California may be on the cusp of an oil fracking boom along its 1,750-square-mile Monterrey Shale Formation, which is potentially the richest shale oil reserve in the United States.
Earthquakes have disturbed the layers of shale rock that run under most of the western state, making fracking more challenging than in a region like North Dakota. But when the next cyclical El Niño brings the huge amounts of water necessary for fracking, California could experience an economic boom similar to North Dakota’s oil rush.
Breitbart News recently noted that “California Is Greece, but with Capital Gains.” A state with terrific beauty and fabulous tech entrepreneurs, it mimics Greece as a failed experiment in liberalism that has the highest poverty rate in the U.S. at 23.4 percent. California is grossly insolvent over the long term with about $500 billion in debt, but remains alive–on life support–as long as the $12 billion of extra capital gains taxes hit each year.
In response to the state’s three-year drought, Gov. Jerry Brown signed an executive order implementing California’s first-ever mandatory water restrictions, which require cities and towns to cut their water usage by 25 percent. In doing so, he specifically exempted oil company water use for fracking. Brown hopes that California can be rescued by a fracking economic renaissance, just like the one that lifted North Dakota from the bottom fifth to the second-richest state by per-capita GDP in just one decade.

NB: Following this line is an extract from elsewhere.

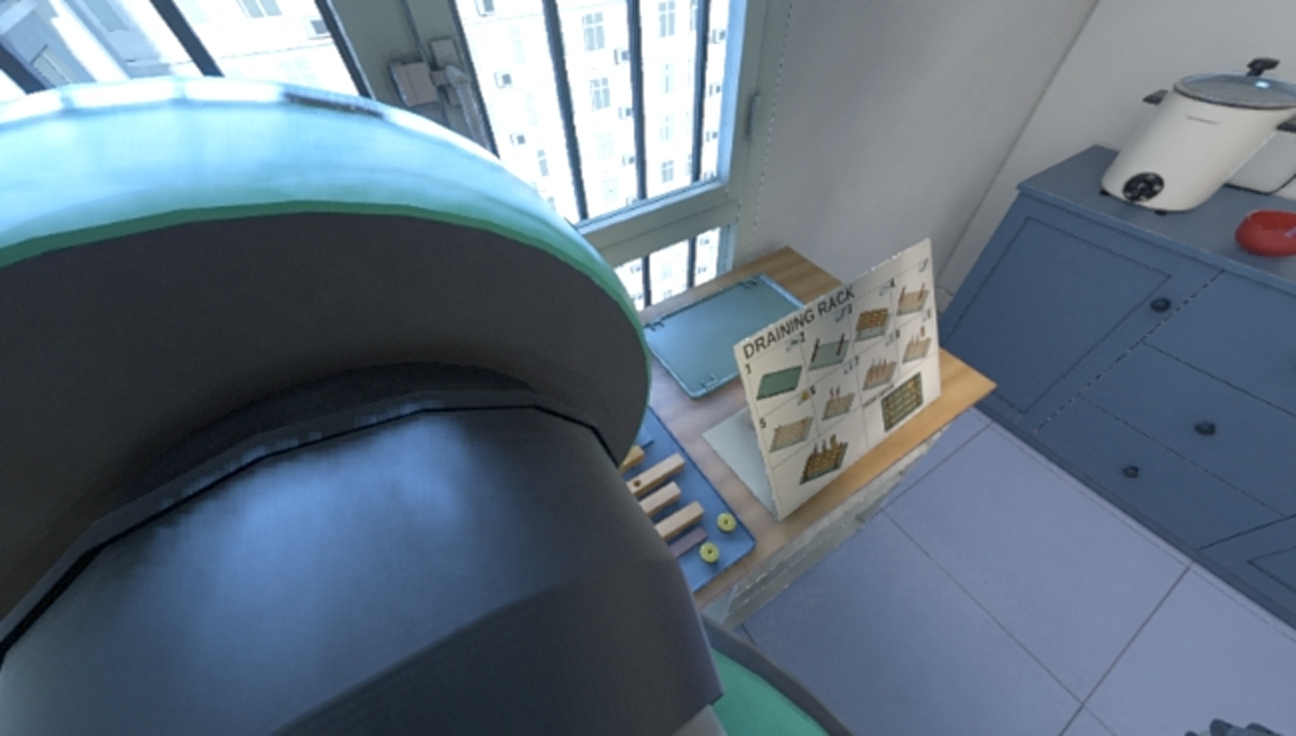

In 2005, North Dakota was the tenth-least prosperous state in America. Its average GDP per person at the time was $35,203, about a third less than the $44,745 national average. Agriculture was the largest industry in the “Peace Garden State.” The state was a minor “oil state” that produced about 1.5 percent of total U.S. oil production. Poverty in the rather desolate region was equal to the national average.
But starting around 2007, private wildcatters began drilling successfully for North Dakota’s shale oil using advances in drilling and extraction technologies that allowed what became known as “petropreneurs” to pump a tsunami of previously inaccessible “unconventional oil” in the western Bakken regions of the state.
Between 2007 and 2010, oil production in North Dakota doubled and then doubled again to surpass Wyoming, New Mexico, Oklahoma and Louisiana to make the state America’s fourth largest oil producer by 2010, with 10 percent of national production. The state’s per capita real GDP went above the national average in 2009 for the first time since the 1970s. By 2010, the state had the 12th-highest U.S. per capita real GDP.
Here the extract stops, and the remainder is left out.